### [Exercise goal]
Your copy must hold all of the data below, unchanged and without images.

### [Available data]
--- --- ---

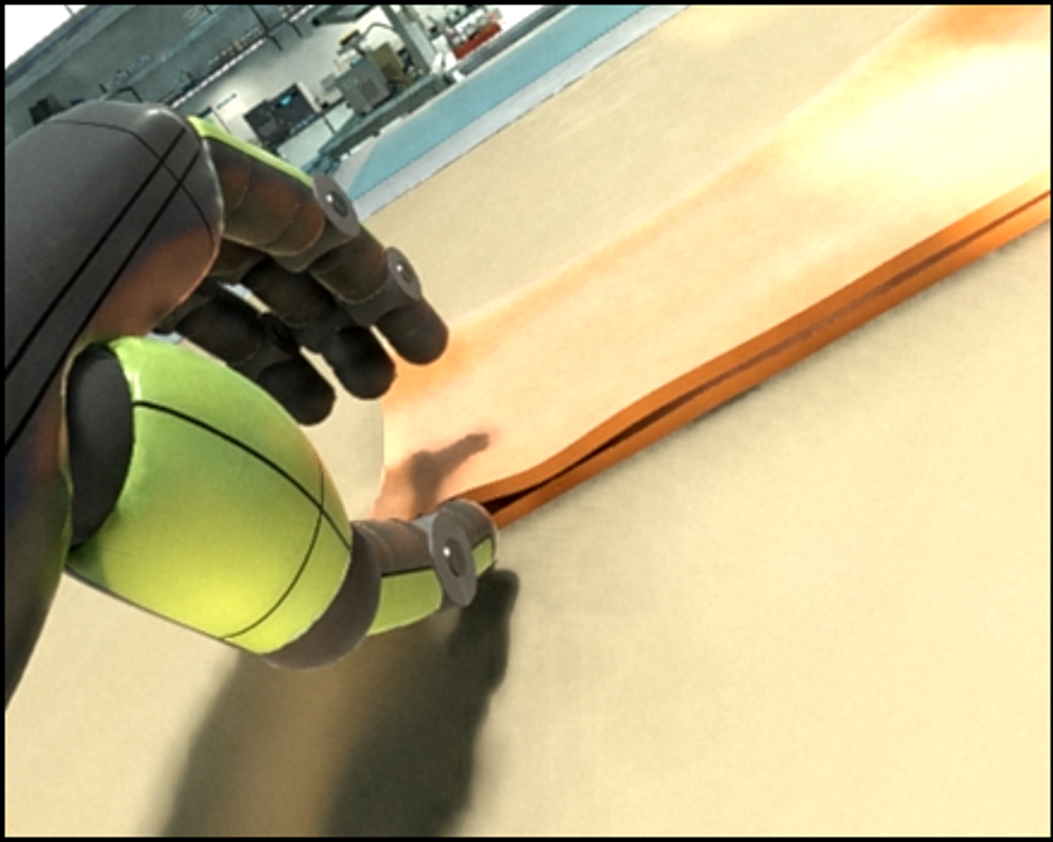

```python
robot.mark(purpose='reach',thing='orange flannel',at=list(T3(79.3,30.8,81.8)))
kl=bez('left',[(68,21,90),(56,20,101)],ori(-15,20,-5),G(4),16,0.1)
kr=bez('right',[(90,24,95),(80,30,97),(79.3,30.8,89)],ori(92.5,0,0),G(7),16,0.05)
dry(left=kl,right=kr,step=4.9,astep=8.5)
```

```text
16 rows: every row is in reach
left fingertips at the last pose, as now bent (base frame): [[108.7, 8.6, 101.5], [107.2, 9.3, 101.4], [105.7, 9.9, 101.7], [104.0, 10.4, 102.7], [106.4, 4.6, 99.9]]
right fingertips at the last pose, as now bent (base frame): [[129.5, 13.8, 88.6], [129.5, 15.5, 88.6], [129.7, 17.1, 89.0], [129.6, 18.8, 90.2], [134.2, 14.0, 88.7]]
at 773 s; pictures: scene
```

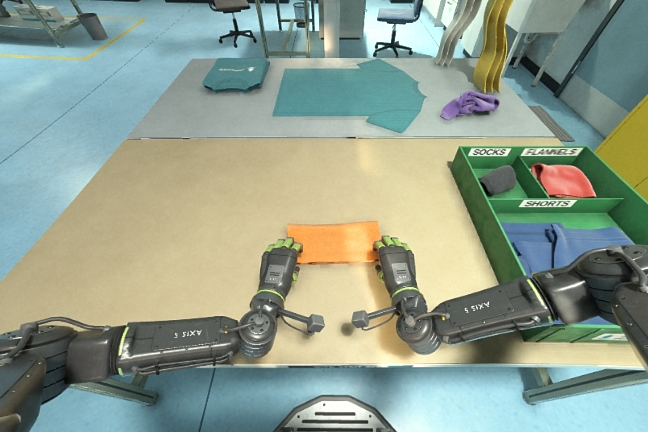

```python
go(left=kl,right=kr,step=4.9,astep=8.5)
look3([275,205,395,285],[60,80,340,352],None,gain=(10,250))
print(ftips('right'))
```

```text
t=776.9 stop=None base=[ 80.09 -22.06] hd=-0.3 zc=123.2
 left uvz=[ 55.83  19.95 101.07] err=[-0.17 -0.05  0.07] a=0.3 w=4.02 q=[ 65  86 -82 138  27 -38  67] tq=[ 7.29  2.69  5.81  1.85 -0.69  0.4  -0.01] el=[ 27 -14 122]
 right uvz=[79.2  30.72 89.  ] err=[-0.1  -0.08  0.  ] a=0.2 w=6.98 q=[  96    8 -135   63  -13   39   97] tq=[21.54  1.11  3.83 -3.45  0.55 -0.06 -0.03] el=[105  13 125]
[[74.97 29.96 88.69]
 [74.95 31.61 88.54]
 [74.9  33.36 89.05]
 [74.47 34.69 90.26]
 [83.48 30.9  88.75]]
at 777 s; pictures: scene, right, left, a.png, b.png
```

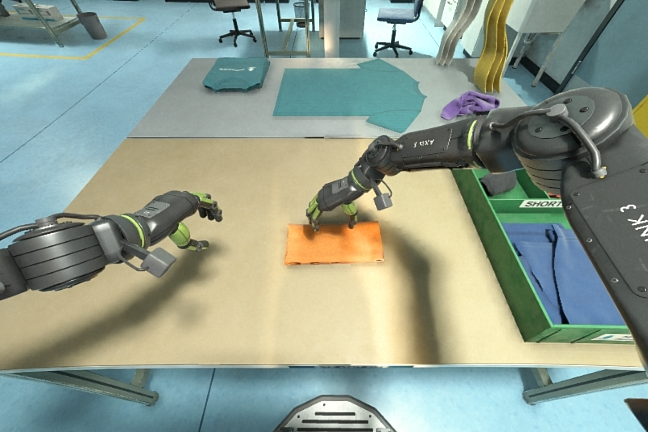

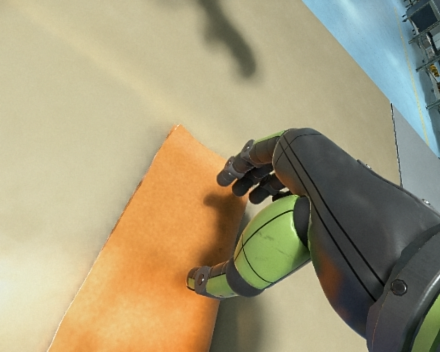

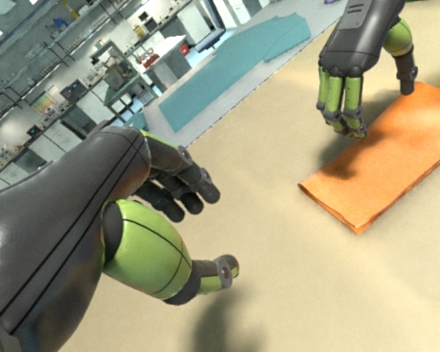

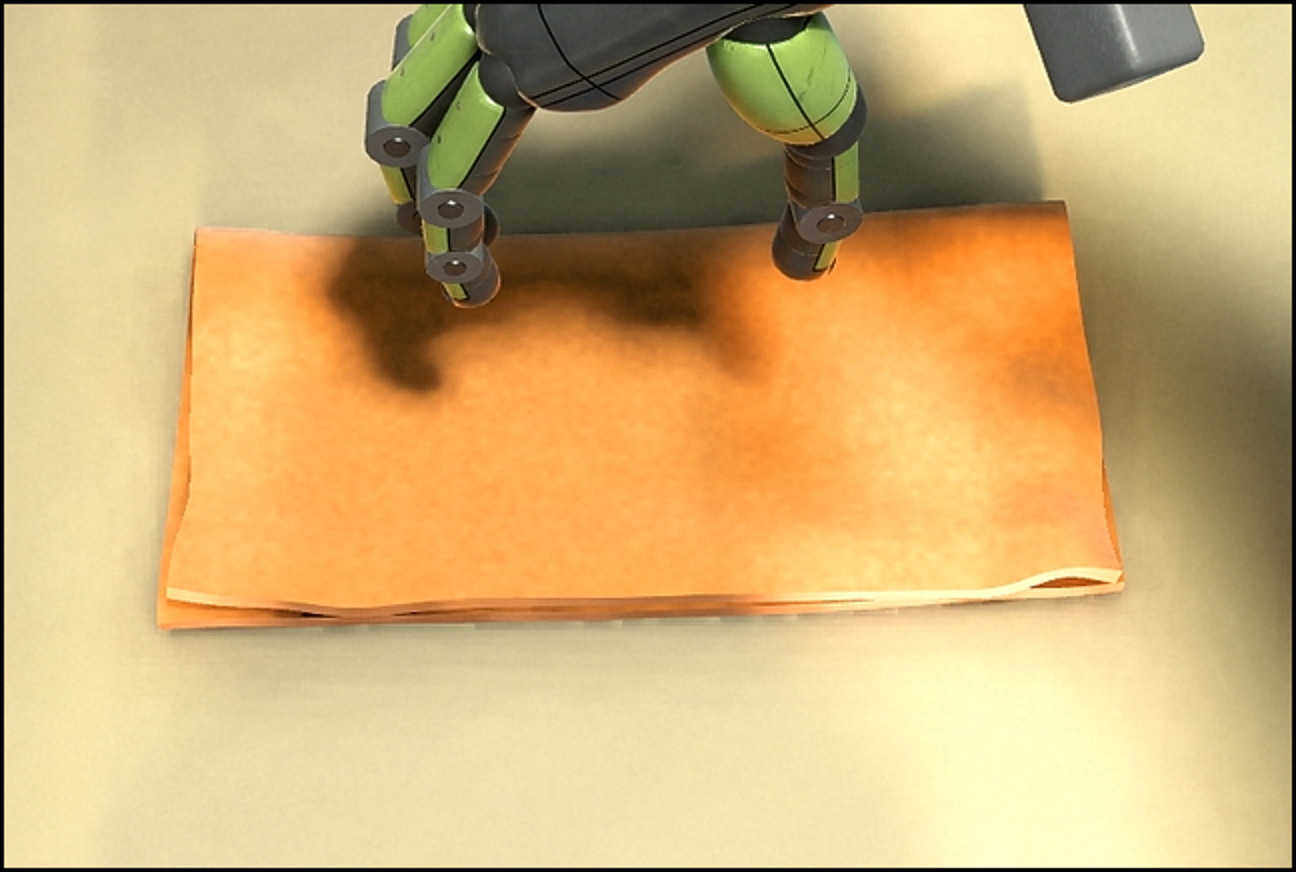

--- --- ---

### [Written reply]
```python
robot.mark(purpose='reach',thing='orange flannel',at=list(T3(79.3,30.8,81.8)))
kl=bez('left',[(68,21,90),(56,20,101)],ori(-15,20,-5),G(4),16,0.1)
kr=bez('right',[(90,24,95),(80,30,97),(79.3,30.8,89)],ori(92.5,0,0),G(7),16,0.05)
dry(left=kl,right=kr,step=4.9,astep=8.5)
```

```text
16 rows: every row is in reach
left fingertips at the last pose, as now bent (base frame): [[108.7, 8.6, 101.5], [107.2, 9.3, 101.4], [105.7, 9.9, 101.7], [104.0, 10.4, 102.7], [106.4, 4.6, 99.9]]
right fingertips at the last pose, as now bent (base frame): [[129.5, 13.8, 88.6], [129.5, 15.5, 88.6], [129.7, 17.1, 89.0], [129.6, 18.8, 90.2], [134.2, 14.0, 88.7]]
at 773 s; pictures: scene
```


```python
go(left=kl,right=kr,step=4.9,astep=8.5)
look3([275,205,395,285],[60,80,340,352],None,gain=(10,250))
print(ftips('right'))
```

```text
t=776.9 stop=None base=[ 80.09 -22.06] hd=-0.3 zc=123.2
 left uvz=[ 55.83  19.95 101.07] err=[-0.17 -0.05  0.07] a=0.3 w=4.02 q=[ 65  86 -82 138  27 -38  67] tq=[ 7.29  2.69  5.81  1.85 -0.69  0.4  -0.01] el=[ 27 -14 122]
 right uvz=[79.2  30.72 89.  ] err=[-0.1  -0.08  0.  ] a=0.2 w=6.98 q=[  96    8 -135   63  -13   39   97] tq=[21.54  1.11  3.83 -3.45  0.55 -0.06 -0.03] el=[105  13 125]
[[74.97 29.96 88.69]
 [74.95 31.61 88.54]
 [74.9  33.36 89.05]
 [74.47 34.69 90.26]
 [83.48 30.9  88.75]]
at 777 s; pictures: scene, right, left, a.png, b.png
```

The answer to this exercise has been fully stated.